Drawbacks and Proposed Solutions for Real-time Processing on Existing State-of-the-art Locality Sensitive Hashing Techniques
Omid Jafari, Khandker Mushfiqul Islam, Parth Nagarkar

TL;DR
This paper analyzes the limitations of current Locality Sensitive Hashing methods for real-time high-dimensional image data processing and proposes improvements to enhance their efficiency in such applications.
Contribution
The paper identifies drawbacks of existing LSH techniques for real-time data and introduces experimental improvements to address these challenges.
Findings
Existing LSH techniques are inadequate for real-time high-dimensional data.
Proposed improvements enhance the efficiency of LSH in real-time scenarios.

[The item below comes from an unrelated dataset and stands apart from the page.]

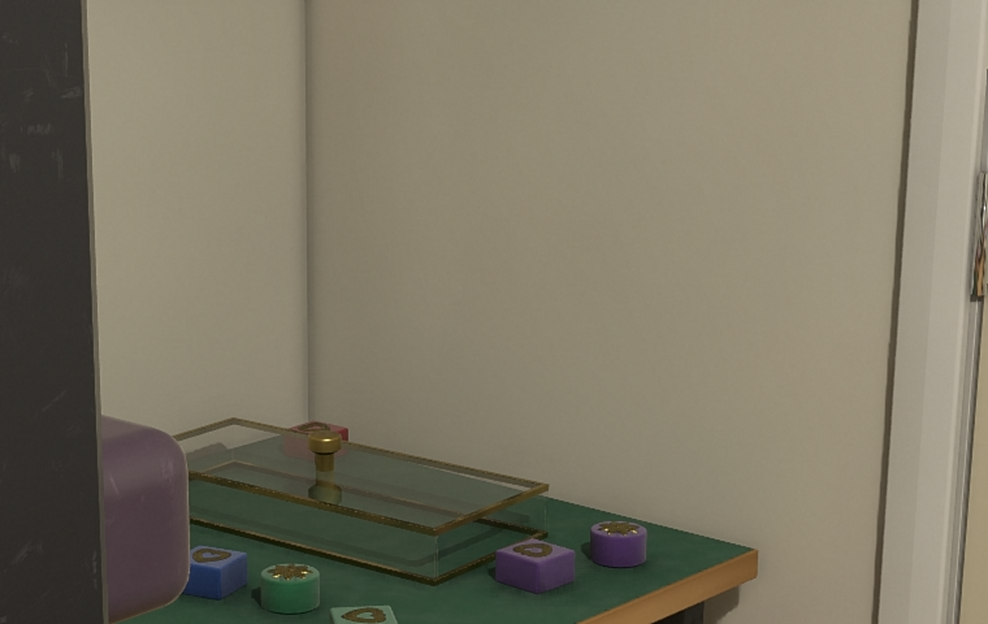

Experimental results demonstrate better performance with the proposed solutions.
Abstract
Nearest-neighbor query processing is a fundamental operation for many image retrieval applications. Often, images are stored and represented by high-dimensional vectors that are generated by feature-extraction algorithms. Since tree-based index structures are shown to be ineffective for high dimensional processing due to the well-known "Curse of Dimensionality", approximate nearest neighbor techniques are used for faster query processing. Locality Sensitive Hashing (LSH) is a very popular and efficient approximate nearest neighbor technique that is known for its sublinear query processing complexity and theoretical guarantees. Nowadays, with the emergence of technology, several diverse application domains require real-time high-dimensional data storing and processing capacity. Existing LSH techniques are not suitable to handle real-time data and queries. In this paper, we discuss the…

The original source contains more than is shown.